I'm still thinking if she's right or she made a mistake.
shit.
sigh.
my heads all light and heavy at the same time.
the only thing i can be glad of is that i go drinking with my dearest cousin so i know there's always someone to take care of me and i know i'll never do foolish things once i get drunk.
better still, my dad sponsors my Martell and Chivas!
haha... indirectly lar...
Anyway,
I indulged in a little bit of retail therapy this afternoon while waiting for my mum to end work so she can send me home.
Did I mention that she's joined a new company and her office is in Shaw Centre? Haha... yeah.
went into Zara and just took whatever caught my eye.
so satisfying.
i haven't shopped decently for more than half a year!
goodness...
anyway, i was so excited that i mistakenly took a pair of leggings that are too small for my thunder thighs.
-_-"
yeah so... i have to go back and exchange tomorrow.
maybe get one more item.
today didn't have much time.
but i have to keep reminding myself that i have limited pay.
like SUPER UBER limited. this latest paycheck? $307.
like... WTF?
so yeah.
i guess now i have time to go work part-time?
no other commitments except for internship.

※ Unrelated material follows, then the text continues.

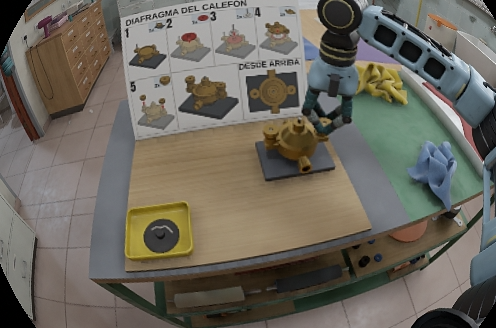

if people like Jovi can still work at Waraku despite internship,
i guess i can too.
at least with a part-time job to occupy my nights, i wont have the time and energy to think too much, much less get mself pissed-drunk at a place my dad frequents like his 2nd home.
so yeah.
i'll still think about it.
i think i still have Lawrence's number.
hmmm...
maybe some other place that isnt so strict to their staff... somewhere i can drink and enjoy on the job.
maybe... maybe...
yesterday was our first FBMA youth arm meeting.
at Conrad Hotel.
So now, I'm officially the PR Manager.
sounds great huh?
I feel up to the challenge, and I hope I don't let myself down.

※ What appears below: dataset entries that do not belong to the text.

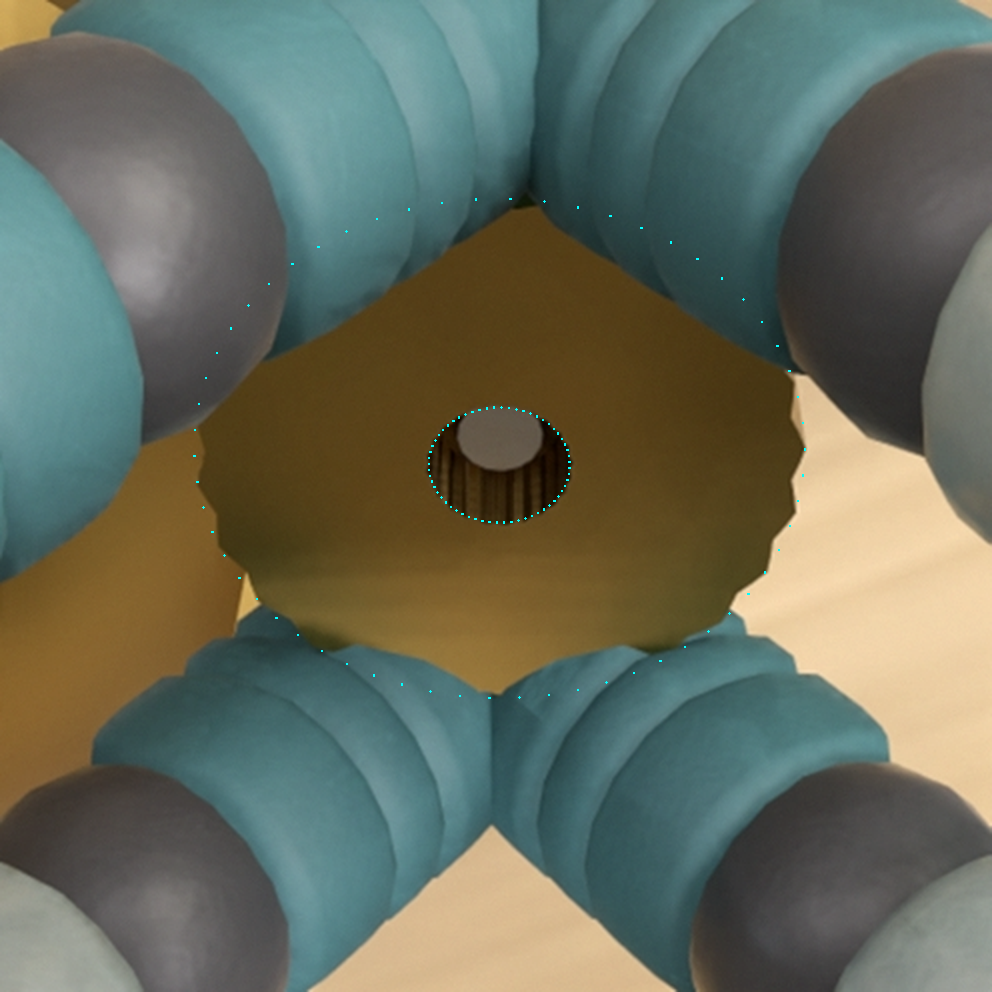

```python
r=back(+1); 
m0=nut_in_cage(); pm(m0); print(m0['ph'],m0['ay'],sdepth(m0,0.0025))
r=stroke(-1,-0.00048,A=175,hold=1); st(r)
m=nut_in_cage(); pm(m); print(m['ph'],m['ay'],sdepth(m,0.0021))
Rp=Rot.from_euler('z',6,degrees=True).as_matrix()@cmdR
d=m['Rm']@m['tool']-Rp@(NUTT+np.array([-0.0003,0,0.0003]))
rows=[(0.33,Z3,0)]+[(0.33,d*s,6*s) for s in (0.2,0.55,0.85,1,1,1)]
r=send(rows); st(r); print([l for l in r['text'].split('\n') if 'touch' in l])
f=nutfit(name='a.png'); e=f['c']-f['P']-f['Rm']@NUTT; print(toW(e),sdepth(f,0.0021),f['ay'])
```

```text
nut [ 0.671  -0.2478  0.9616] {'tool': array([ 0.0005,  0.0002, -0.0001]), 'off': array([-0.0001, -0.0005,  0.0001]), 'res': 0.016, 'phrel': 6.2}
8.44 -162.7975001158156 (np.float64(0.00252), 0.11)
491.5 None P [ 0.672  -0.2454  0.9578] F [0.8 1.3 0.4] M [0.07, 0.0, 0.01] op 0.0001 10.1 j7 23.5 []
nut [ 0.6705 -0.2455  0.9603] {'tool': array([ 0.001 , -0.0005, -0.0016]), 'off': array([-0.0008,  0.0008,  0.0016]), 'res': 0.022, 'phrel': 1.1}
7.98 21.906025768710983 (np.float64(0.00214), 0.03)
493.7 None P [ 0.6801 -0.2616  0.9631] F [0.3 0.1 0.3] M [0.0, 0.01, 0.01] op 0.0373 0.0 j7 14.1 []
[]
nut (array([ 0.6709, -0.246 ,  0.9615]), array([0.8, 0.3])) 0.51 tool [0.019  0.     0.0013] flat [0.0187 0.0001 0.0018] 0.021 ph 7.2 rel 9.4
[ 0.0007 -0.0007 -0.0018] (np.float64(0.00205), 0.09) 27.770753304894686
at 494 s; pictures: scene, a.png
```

At least I'm working in line with my goals to go into Communications.
Though my first love would still be journalism, i guess i wouldn't wanna study it.
get what i mean?
i need a career that i can satisfy myself with. Journalism can be a hobby.
oh well.
and... F&B will be my first platform. because it is where i know i can definitely excel in. it is where i know i have the knowledge and expertise in. one step at a time. in terms of life and career, i'm still very young and tender.
and my assistants? Sherry and DreY!
haha...
PR is gonna be a freaking havoc department.
happening sia
haha...
i hope we'll work well together with passion and commitment. The exact same ingredients needed to succeed in the F&B industry.
i've thought of our directions and goals already so it's a good start i guess.
i want to turn back time.
i want to forget the present.
i wanna un-do all the happiness i've caused myself and others.
i wanna un-do everything i've done to hurt myself and my loved ones.
will i ever get a chance?
if i do, will i take it?
i wanna go on a long long holiday.
alone and peacefully.
i think i lost myself somewhere along the past 3 years...
i need to search for the true me.
i wanna travel to places like Eqypt, New Zealand, Australia, Switzerland, Italy, France, etc...
i need a sponsor who's willing to gimme the money but at the same time dont want to travel with me.
hahaha...
like so impossible.
Walking in Zara with its winter collection,
i dream of a white christmas in somewhere like Japan or London.
it's been a long time since i first had this dream.
and i still have it.
it burns within me and its like a flame that grows bigger and stronger as the years pass by.
now i need to go sleep early.
cos tmw early morning have to go SIR building with granny...
probably gonna need a sleeping pill but yeah...
good night all...
'fallen_angel'
8:15 PM
Tuesday, October 03, 2006
i realised once again today that drinking doesnt solve a thing.
it only succeeds in giving me a champion hangover and brings me tears.
i walked away because it's all i could do then.
i knew i'd lose all my courage if i turned back.
it hurt so bloody much to walk away...
but i had to.
i love you so... and hence i'm letting you go.
you want it, we'll do it. your way.
good night.
i'm going to bed to nurse the head and the heart.